Spät kommt sie, aber sie kommt: die Rezension zu Kunst unterrichten von Kirchner und Kirschenmann. Die beiden Autoren haben mit ihrer mittlerweile ein Jahr alten Publikation eine Lücke geschlossen und eine aktuelle Fachdidaktik geliefert, die die wesentlichen Grundlagen zeitgemäßen Kunstunterrichts zusammenfasst. Das Inhaltsverzeichnis (als pdf beim Friedrich-Verlag einsehbar) deutet den umfassenden Anspruch schon an.KU-klett Fixpunkte, um die immer wieder gekreist wird, sind zum einen die Forderung nach Kompetenzorientierung und Zielgerichtetheit in der Unterrichtsplanung sowie eine konsequente Schülerorientiertheit — der Untertitel deutet es bereits an. Kirchner und Kirschenmanns Ausführungen sind ein Plädoyer für das Anknüpfen von Unterrichtsthemen und -inhalten an die Lebens- und Erfahrungswelt der Jugendlichen: Warum sollte Farbgestaltung nicht auch anhand von Kleidung, Zimmergestaltung oder Design statt Malerei thematisiert werden können?
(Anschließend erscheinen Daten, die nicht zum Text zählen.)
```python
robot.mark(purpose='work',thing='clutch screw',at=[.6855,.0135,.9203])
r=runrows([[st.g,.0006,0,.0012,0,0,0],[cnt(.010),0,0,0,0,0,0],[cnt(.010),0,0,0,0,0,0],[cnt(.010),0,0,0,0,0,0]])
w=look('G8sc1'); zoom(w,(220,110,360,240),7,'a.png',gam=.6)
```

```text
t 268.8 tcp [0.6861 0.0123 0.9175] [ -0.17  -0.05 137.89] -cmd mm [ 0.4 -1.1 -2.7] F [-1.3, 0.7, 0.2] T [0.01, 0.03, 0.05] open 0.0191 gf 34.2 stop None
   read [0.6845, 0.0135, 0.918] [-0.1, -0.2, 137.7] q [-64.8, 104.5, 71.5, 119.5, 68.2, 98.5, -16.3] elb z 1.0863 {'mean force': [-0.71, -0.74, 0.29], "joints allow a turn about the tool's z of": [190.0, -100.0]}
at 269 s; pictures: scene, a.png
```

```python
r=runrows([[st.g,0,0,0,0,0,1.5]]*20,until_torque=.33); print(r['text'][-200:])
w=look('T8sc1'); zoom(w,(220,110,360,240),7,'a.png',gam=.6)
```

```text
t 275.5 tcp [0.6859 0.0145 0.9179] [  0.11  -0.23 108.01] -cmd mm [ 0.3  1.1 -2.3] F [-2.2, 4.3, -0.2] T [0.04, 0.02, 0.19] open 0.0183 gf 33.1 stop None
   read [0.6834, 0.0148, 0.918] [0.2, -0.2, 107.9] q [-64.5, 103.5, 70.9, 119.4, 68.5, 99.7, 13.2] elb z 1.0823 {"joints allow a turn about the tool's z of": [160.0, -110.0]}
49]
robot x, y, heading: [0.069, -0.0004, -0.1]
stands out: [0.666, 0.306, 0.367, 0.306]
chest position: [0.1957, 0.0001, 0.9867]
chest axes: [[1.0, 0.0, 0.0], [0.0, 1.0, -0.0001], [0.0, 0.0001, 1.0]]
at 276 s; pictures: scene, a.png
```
Sind Collage und Fotografie nicht schülerfreundlicher als das Zeichnen?

So widmen sich die ersten drei Kapitel den Fragen nach jugendkulturellen Phänomenen, ästhetischem Vermögen und visuell-ästhetischen Interessen der Jugendlichen sowie daraus abgeleiteten alterstypischen bildnerischen Problemstellungen. Kapitel 4, „Fachdidaktische Fundierung“, beinhaltet auch einen kurzen historischen Abriss zu Tendenzen in der Kunstpädagogik. Es folgt ein Abschnitt zum Thema „Bilder als Medium“. Für eine Vertiefung zu Aspekten der Rezeption und deren Förderung im Unterricht ist jedoch ein anderes Fachbuch unbedingt zu empfehlen: Markus Schoppe, Bildzugänge (2011). Hier findet man auf sehr übersichtliche und anregende Weise ganz konkrete Methoden und Ideen für den Unterricht sowie eine ausführliche, sehr zeitgemäße theoretische Fundierung. Kunst unterrichten hingegen verschafft einen Überblick über die vielen verschiedenen Aspekte des Kunstunterrichts und kann dabei auf den ca. 250 Seiten nicht immer ins Detail gehen. Auch Debatten um Inhalte, Methoden, Strategien und Ziele des Kunstunterrichts würden den Rahmen wohl sprengen und spielen daher in diesem Fachbuch keine Rolle.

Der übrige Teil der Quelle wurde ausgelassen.